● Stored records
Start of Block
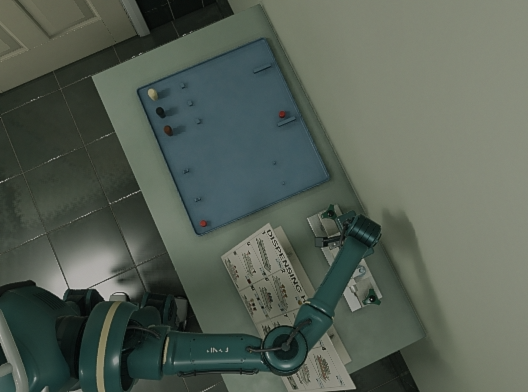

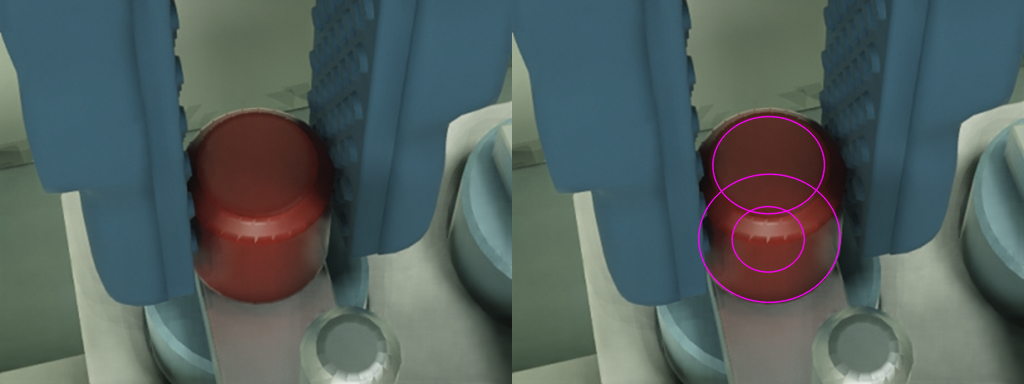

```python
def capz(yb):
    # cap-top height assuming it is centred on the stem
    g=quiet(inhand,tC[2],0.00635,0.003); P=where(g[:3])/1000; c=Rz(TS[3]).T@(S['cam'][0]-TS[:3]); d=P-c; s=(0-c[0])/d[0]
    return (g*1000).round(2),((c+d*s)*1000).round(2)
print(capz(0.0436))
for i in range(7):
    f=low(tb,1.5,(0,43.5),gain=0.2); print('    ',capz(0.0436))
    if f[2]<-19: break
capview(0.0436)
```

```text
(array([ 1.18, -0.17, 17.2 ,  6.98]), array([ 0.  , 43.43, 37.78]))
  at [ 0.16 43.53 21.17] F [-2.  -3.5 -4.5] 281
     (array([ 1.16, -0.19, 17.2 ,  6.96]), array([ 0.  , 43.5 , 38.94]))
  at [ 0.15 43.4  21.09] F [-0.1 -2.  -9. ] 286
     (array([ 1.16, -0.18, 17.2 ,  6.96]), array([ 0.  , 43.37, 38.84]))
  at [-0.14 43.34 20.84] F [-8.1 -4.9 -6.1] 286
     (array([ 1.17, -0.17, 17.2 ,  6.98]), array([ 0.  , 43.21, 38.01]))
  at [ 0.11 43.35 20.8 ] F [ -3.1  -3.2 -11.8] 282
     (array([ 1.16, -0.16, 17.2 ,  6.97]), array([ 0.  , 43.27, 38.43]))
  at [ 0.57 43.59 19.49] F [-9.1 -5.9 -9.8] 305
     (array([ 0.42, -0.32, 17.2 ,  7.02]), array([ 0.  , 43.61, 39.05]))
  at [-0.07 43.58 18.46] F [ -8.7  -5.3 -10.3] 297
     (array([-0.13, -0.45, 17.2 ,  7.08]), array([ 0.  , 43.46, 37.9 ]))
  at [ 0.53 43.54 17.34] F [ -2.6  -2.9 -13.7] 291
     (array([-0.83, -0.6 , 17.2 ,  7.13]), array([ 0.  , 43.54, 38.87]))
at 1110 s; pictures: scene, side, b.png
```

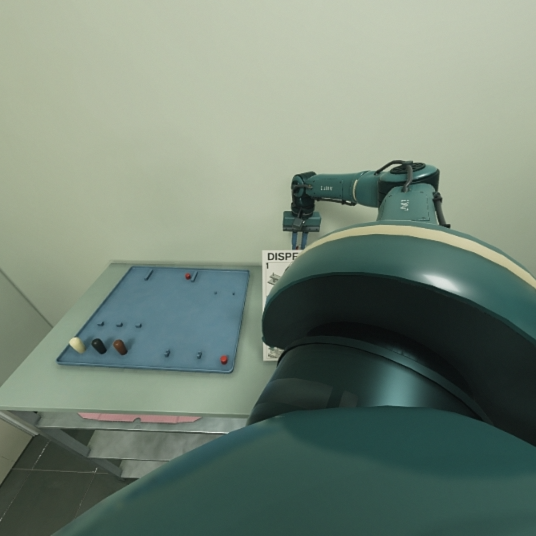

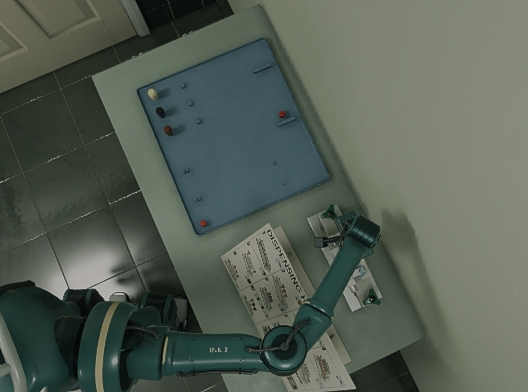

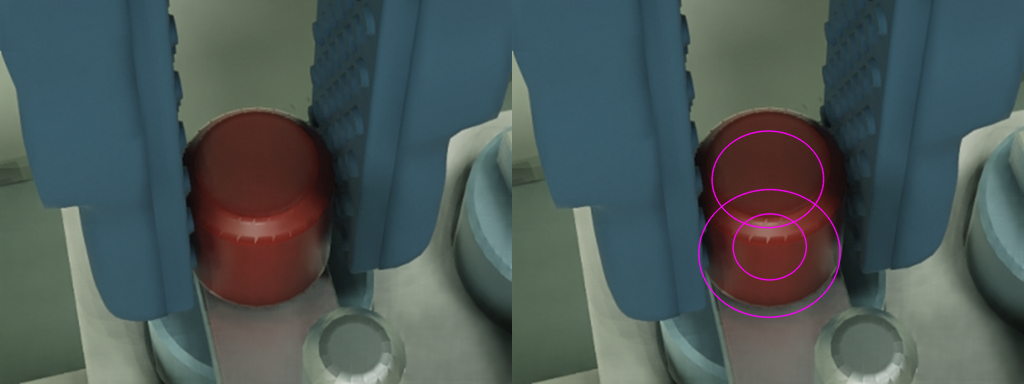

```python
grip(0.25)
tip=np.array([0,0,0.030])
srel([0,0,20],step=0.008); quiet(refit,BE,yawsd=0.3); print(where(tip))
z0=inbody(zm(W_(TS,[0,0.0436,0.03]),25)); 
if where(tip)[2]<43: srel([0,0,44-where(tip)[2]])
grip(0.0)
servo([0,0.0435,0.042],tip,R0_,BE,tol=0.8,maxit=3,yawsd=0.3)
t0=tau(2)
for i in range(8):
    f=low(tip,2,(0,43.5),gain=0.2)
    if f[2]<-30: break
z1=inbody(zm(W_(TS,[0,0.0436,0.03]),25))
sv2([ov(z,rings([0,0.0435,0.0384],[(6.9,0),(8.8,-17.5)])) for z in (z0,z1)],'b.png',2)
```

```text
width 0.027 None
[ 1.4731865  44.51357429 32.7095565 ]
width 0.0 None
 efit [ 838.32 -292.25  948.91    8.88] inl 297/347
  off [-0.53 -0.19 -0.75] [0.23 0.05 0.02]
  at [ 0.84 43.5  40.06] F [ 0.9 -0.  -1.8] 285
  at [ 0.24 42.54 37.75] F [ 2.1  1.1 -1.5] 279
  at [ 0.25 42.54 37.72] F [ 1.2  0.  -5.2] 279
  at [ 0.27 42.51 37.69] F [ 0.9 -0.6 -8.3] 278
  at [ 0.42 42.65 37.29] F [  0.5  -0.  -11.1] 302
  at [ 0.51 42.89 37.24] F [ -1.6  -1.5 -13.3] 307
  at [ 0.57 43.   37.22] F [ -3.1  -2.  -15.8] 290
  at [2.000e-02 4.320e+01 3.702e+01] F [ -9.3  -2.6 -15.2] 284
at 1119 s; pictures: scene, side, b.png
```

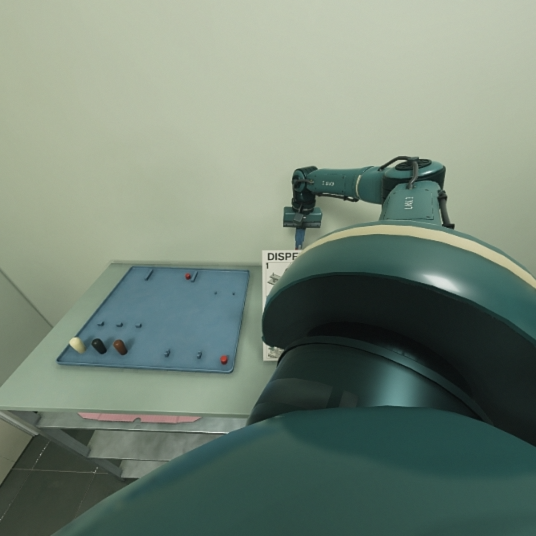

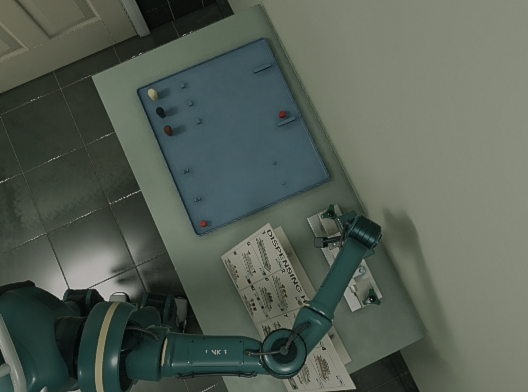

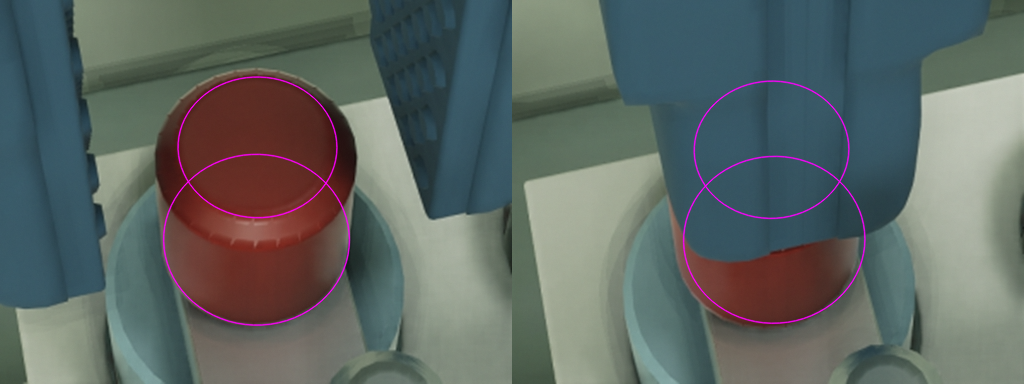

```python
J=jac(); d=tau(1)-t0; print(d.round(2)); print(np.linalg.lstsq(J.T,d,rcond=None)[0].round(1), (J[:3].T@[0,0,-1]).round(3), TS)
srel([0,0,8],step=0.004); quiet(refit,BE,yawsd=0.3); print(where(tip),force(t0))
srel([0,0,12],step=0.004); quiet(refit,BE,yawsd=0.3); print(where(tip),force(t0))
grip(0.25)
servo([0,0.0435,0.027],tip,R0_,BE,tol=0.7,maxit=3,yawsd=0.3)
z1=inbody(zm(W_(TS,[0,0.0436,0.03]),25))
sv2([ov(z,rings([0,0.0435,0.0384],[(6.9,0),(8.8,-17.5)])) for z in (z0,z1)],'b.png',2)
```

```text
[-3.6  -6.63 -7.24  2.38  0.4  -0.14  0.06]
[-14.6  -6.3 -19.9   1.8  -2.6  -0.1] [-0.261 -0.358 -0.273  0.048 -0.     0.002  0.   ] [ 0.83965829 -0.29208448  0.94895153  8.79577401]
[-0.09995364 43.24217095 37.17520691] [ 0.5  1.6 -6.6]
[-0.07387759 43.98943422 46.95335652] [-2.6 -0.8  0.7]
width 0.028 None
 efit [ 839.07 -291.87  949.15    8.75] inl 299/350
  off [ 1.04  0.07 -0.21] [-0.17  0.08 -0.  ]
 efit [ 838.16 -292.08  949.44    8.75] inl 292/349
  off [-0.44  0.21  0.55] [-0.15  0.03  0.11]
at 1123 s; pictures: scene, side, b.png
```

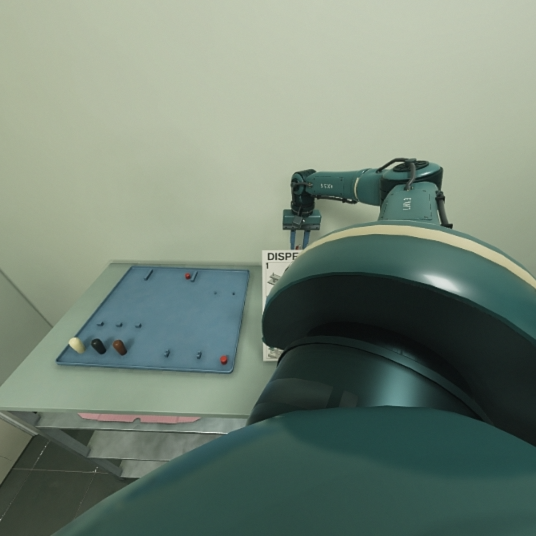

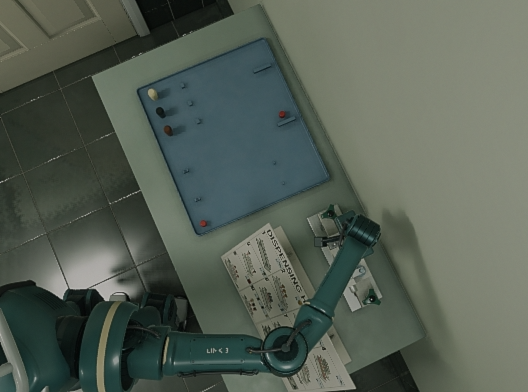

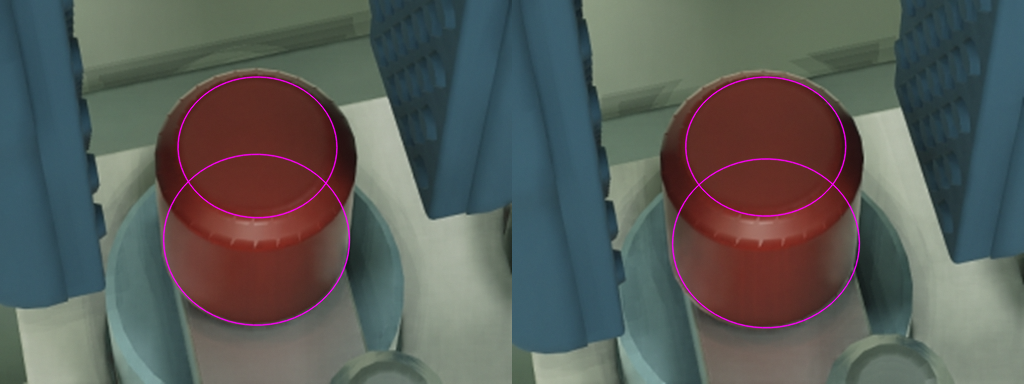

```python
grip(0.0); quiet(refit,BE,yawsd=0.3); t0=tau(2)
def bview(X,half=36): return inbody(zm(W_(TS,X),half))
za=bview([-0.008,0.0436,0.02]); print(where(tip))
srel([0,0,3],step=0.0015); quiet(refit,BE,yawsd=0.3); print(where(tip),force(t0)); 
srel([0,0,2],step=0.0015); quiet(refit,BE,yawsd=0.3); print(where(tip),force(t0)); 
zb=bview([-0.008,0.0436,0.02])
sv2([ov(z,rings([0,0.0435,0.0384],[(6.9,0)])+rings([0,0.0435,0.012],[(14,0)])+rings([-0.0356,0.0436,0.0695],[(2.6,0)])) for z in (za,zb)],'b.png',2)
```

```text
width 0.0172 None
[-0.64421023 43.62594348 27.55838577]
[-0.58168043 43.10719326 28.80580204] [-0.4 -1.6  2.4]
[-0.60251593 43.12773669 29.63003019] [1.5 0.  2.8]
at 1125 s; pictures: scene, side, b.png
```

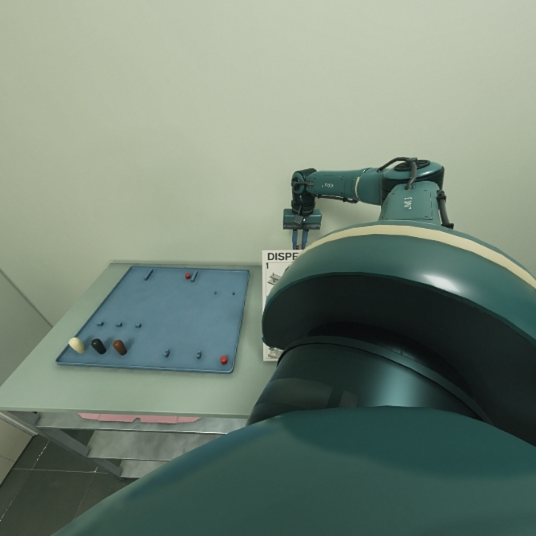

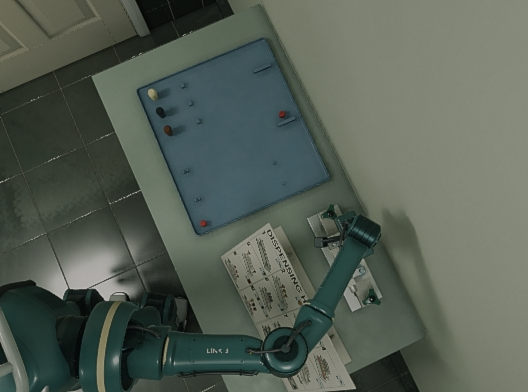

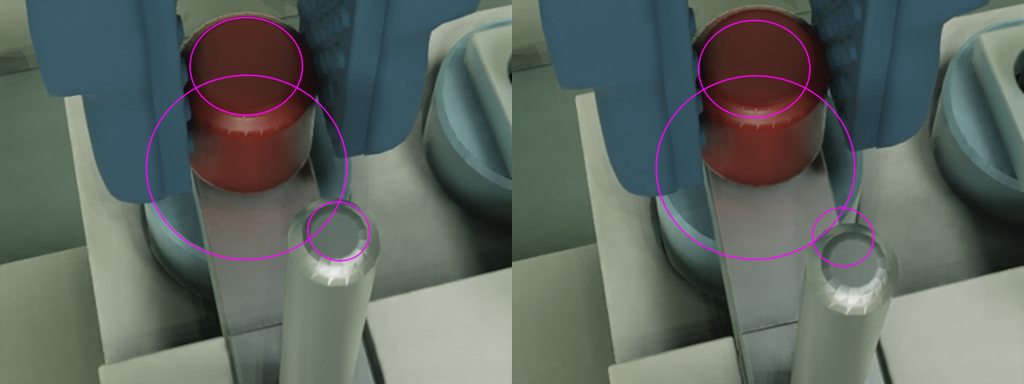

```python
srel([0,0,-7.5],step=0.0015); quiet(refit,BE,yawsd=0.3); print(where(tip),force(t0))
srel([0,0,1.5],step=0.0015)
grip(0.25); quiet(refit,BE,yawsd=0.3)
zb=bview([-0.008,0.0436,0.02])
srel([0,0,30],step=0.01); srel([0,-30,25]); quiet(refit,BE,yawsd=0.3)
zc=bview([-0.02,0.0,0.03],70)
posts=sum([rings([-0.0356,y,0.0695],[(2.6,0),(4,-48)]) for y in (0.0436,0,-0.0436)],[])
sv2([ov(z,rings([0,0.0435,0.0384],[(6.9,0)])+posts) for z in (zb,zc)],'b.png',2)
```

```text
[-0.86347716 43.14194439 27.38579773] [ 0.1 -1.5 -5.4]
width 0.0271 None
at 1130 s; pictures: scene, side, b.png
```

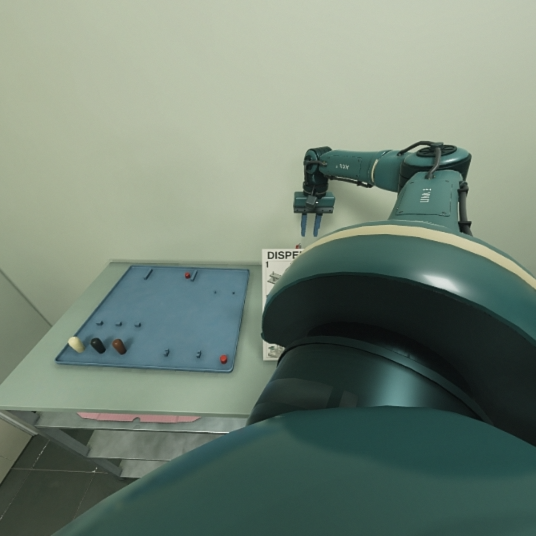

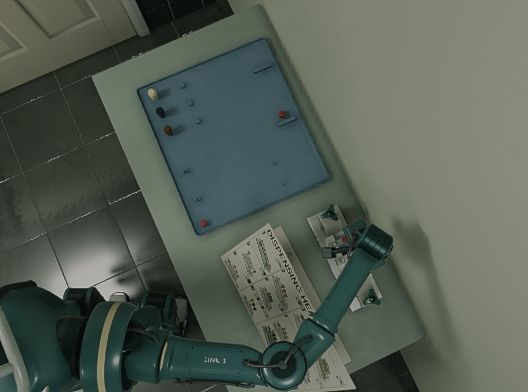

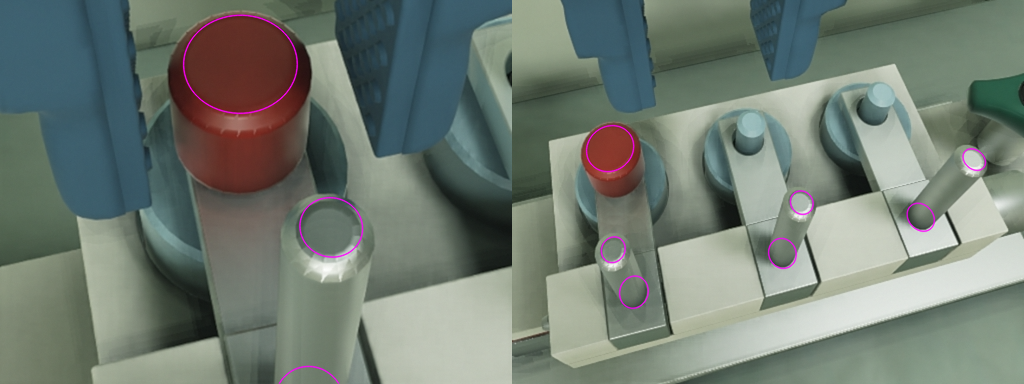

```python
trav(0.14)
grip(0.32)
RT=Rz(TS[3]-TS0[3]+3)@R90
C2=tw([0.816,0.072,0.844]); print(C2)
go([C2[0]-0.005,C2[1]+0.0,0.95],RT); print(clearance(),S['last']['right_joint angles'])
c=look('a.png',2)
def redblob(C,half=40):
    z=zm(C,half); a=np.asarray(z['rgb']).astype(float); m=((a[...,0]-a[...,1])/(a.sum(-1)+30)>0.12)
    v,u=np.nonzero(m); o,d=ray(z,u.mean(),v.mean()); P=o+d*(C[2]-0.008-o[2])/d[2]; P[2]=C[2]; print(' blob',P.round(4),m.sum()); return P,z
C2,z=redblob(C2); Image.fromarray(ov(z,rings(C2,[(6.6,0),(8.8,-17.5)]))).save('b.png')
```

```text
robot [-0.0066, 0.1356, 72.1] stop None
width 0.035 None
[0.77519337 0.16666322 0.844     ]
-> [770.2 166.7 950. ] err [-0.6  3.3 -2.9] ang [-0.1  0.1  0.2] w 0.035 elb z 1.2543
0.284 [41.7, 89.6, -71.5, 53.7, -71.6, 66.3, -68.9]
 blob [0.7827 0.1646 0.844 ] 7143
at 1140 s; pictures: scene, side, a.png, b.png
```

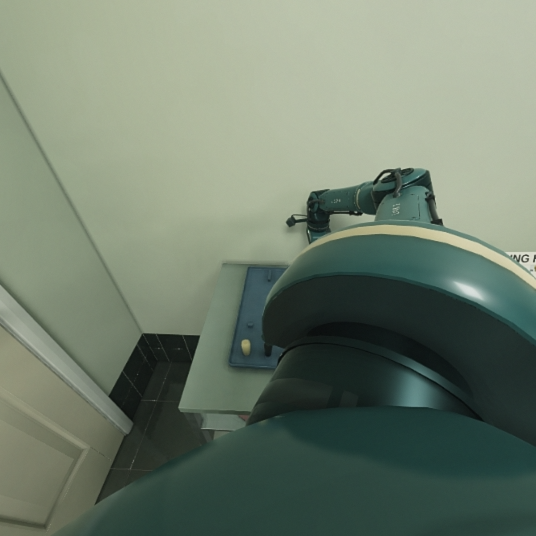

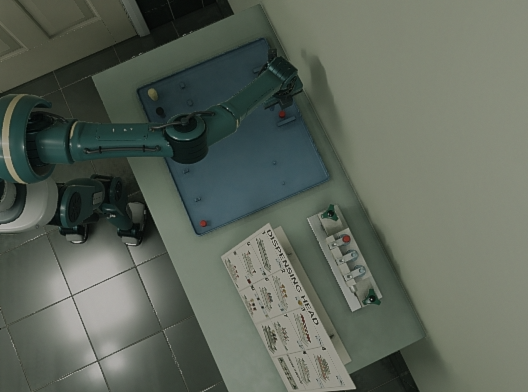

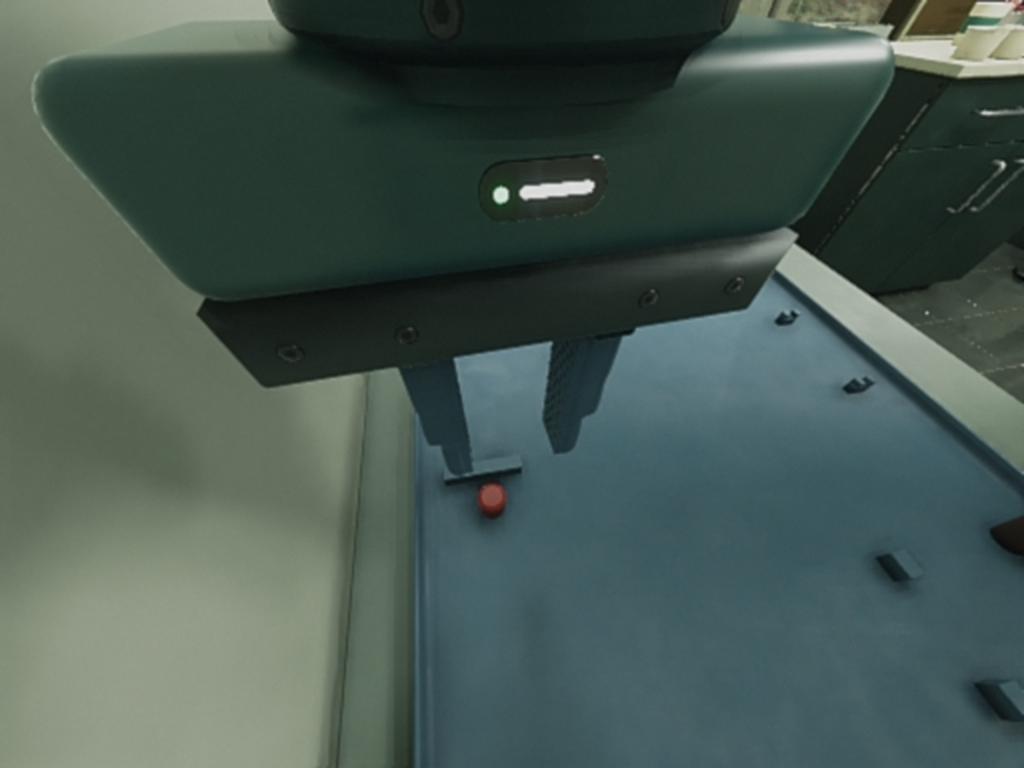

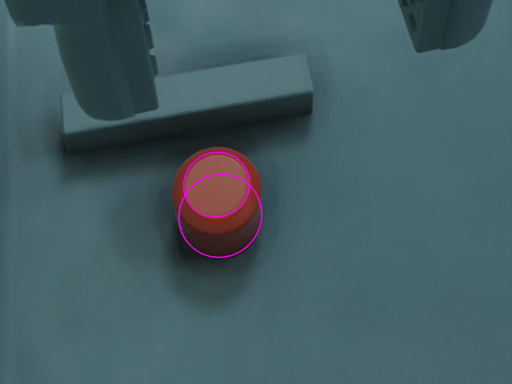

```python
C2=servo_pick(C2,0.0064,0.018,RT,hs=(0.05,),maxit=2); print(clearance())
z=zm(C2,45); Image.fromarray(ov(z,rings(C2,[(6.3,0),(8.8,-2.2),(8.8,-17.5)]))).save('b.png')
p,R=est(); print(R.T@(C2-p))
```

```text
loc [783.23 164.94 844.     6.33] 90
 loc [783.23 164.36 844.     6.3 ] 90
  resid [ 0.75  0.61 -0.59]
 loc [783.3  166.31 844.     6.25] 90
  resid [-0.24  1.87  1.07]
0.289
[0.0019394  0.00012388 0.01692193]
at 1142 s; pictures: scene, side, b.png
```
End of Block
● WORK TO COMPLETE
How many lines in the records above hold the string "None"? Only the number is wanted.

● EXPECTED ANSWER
8